The 2019 Man Booker Prize Shortlist Celebrates Female Voices in Fiction

The 2019 Man Booker Prize Shortlist Celebrates Female Voices in Fiction

Women are beginning to dominate the literary world — and it’s about time

Nikki Chawla ASSOCIATE ARTS & LIFESTYLE EDITOR

Image: Amazon 

The shortlist for the Man Booker Prize has been released, and many literary critics are excited to see that it’s dominated by female writers, featuring names such as Anna Burns, Esi Edugyan, Rachel Kushner, and Daisy Johnson. Female creativity has historically been stifled within conventional literary canons, and this mobilizing trend of celebrating female-written prose is having an expansive and invigorating effect on mainstream fiction.

“We don’t read and write poetry because it’s cute. We read and write poetry because we are members of the human race. And the human race is filled with passion . . . poetry, beauty, romance, love, these are what we stay alive for.”

As an English student, watching Dead Poet’s Society was almost a requirement growing up. John Keating represented the ideal of what an English professor should be. He was impassioned, enraptured, and absolutely enamoured with the written word and his monologue explaining the importance of poetry, and as an extension, of literature remains famous even today.

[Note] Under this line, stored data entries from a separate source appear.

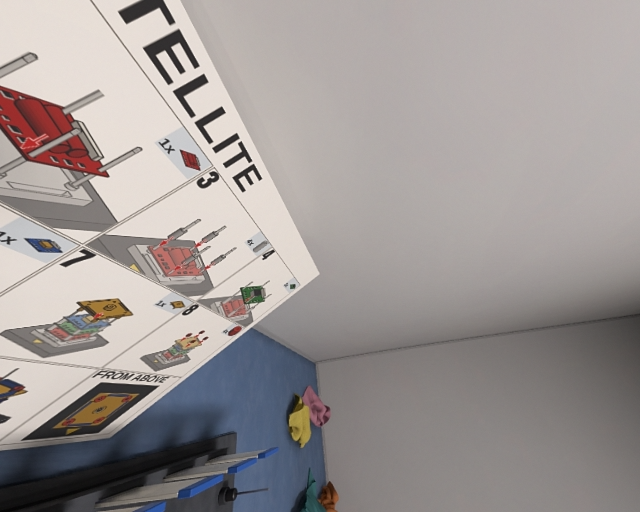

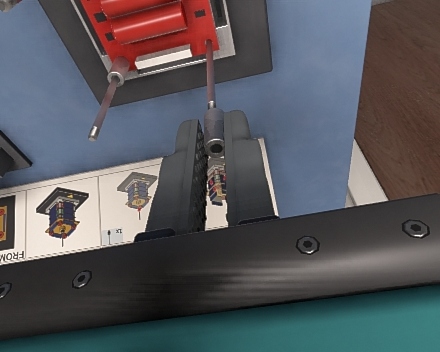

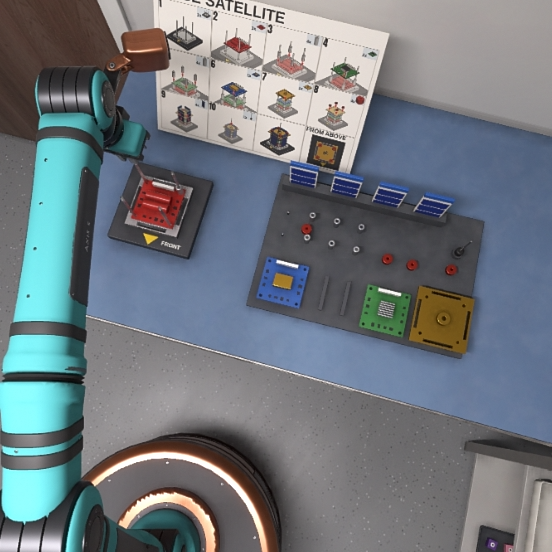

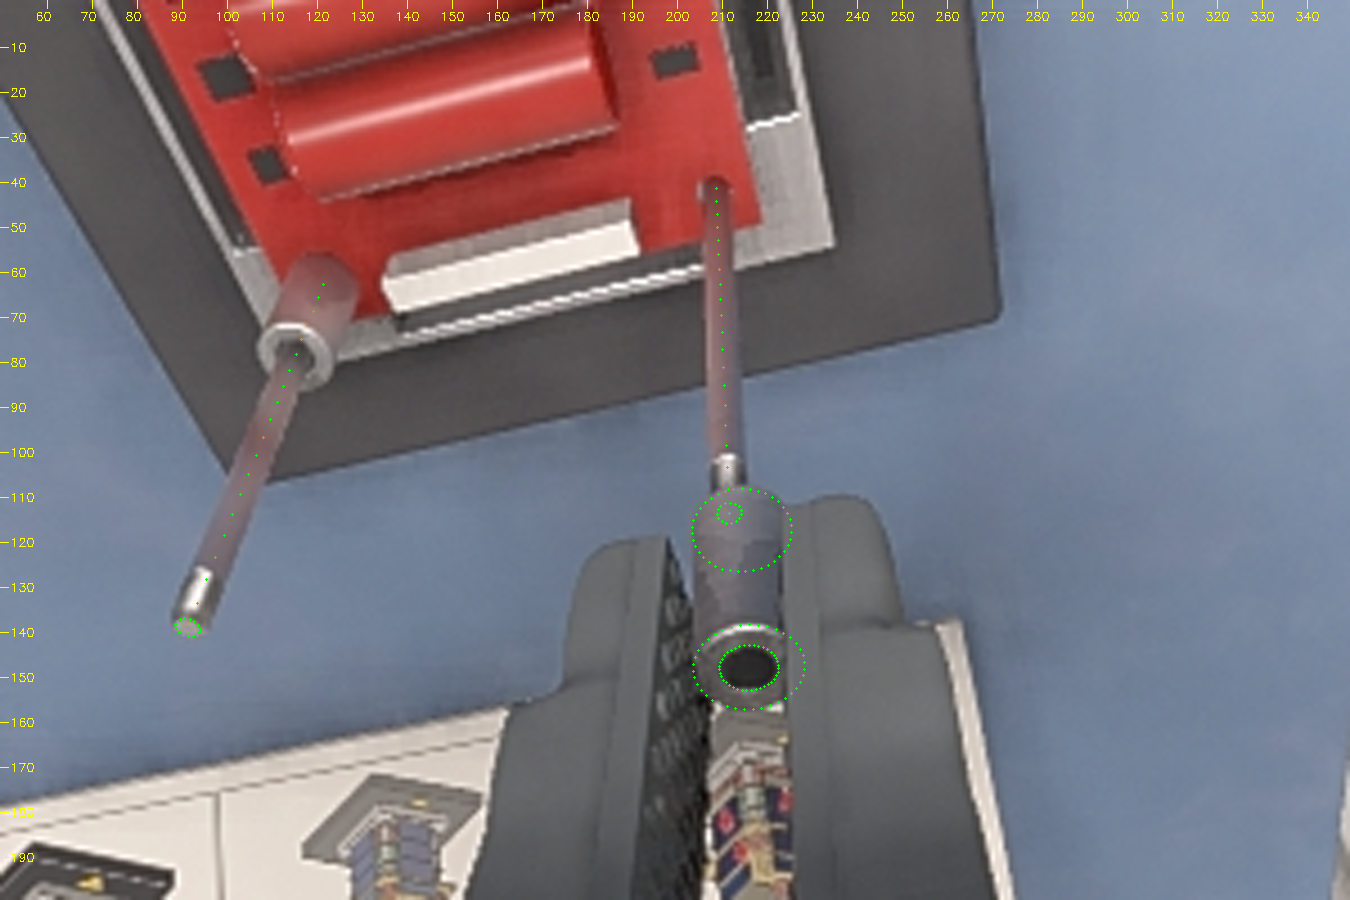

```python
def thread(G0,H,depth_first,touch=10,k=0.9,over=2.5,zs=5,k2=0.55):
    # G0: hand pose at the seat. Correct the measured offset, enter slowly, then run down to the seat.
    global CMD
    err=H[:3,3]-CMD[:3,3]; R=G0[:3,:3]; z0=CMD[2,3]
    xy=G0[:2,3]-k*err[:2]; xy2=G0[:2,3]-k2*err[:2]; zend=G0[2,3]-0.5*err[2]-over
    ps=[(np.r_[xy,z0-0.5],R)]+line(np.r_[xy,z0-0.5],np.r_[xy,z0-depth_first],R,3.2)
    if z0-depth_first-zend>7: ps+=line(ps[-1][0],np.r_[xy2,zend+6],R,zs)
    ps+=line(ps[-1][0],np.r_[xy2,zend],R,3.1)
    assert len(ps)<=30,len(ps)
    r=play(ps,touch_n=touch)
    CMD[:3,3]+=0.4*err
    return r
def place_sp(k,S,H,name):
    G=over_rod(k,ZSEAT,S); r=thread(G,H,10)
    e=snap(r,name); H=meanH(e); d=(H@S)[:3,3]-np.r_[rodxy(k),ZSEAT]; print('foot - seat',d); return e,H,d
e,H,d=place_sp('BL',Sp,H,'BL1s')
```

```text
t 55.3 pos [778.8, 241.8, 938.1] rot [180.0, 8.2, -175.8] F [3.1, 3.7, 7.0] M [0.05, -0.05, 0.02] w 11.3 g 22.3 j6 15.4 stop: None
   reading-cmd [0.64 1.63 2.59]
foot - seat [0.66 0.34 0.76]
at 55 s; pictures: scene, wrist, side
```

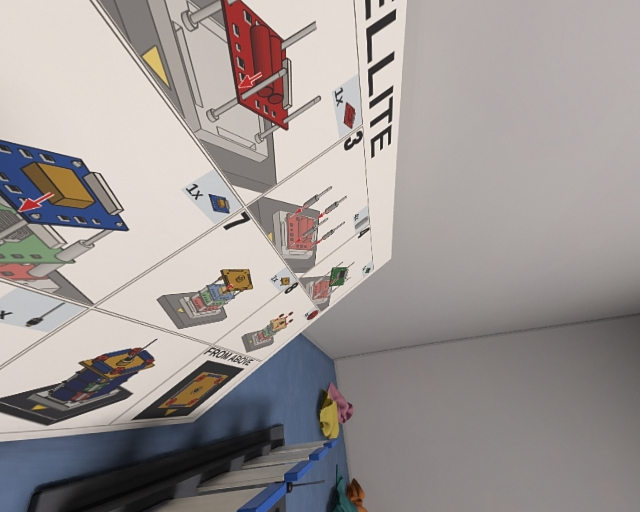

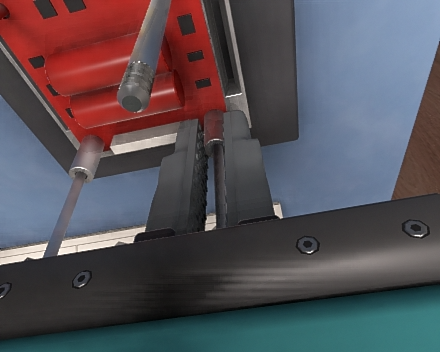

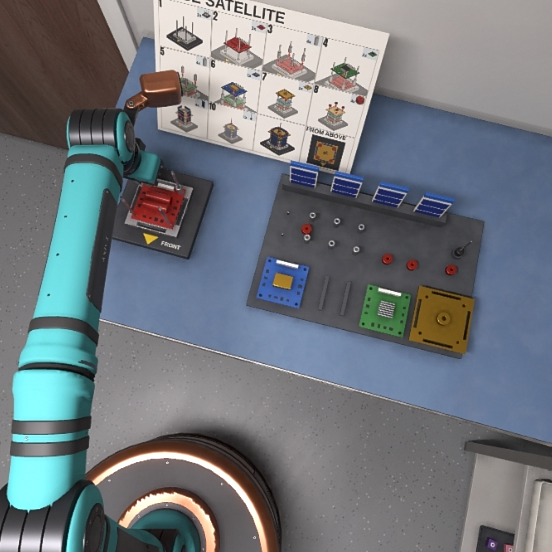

Literature has always striven to explicate the intricacies of the human condition. Words have the power to take us on journeys and to make us feel things that perhaps are not always possible given our situations. Where reality keeps us grounded, literature allows for us to dream and live different lives every day. Literature acts as a mirror; a tool of self-reflection that has the power to transform human experience and reflect it back to us. It allows readers to understand themselves as part of a larger group. Literature is inextricable from society, which makes it so disheartening — not to mention nonsensical — to see the distinct lack of female representation when it comes to the canon of classic literature. The literary canon presents a male-dominated list that has historically been influenced by white men in positions of economic security, men who are socially privileged and steeped in richly academic backgrounds. In a cycle of men picking men, women and other minorities are habitually sidelined and excluded from literary discourse and while attitudes have now changed, progress has been a long time coming.

Literature serves as a mirror to humanity, which is contradicted by the traditional exclusion of women from the canon. To leave out whole groups of people is to present an insular view that is by nature skewed. The presentation of one kind of story leads to the continual reinforcement of damaging stereotypes. Beyond that, it’s high time that diversity is seen in writing — narratives have the power to influence culture and pedagogy, and having a diverse cast of writers is essential to shepherding the world into a new age of individuality. 

When literature acts as a safe space for so many, the requirement to present diverse options moves beyond something that should happen to something that must happen. Seeing oneself in literature is important for everyone, but even more so for those who are already marginalized. Presenting worlds written through different perspectives, and particularly by women, is indubitably important when it comes to moving toward a new, diverse age of literature. The Man Booker Prize shortlist shows that we as readers have come to recognize the value of individuality and diversity when it comes to the role literature plays in society — and it’s about time.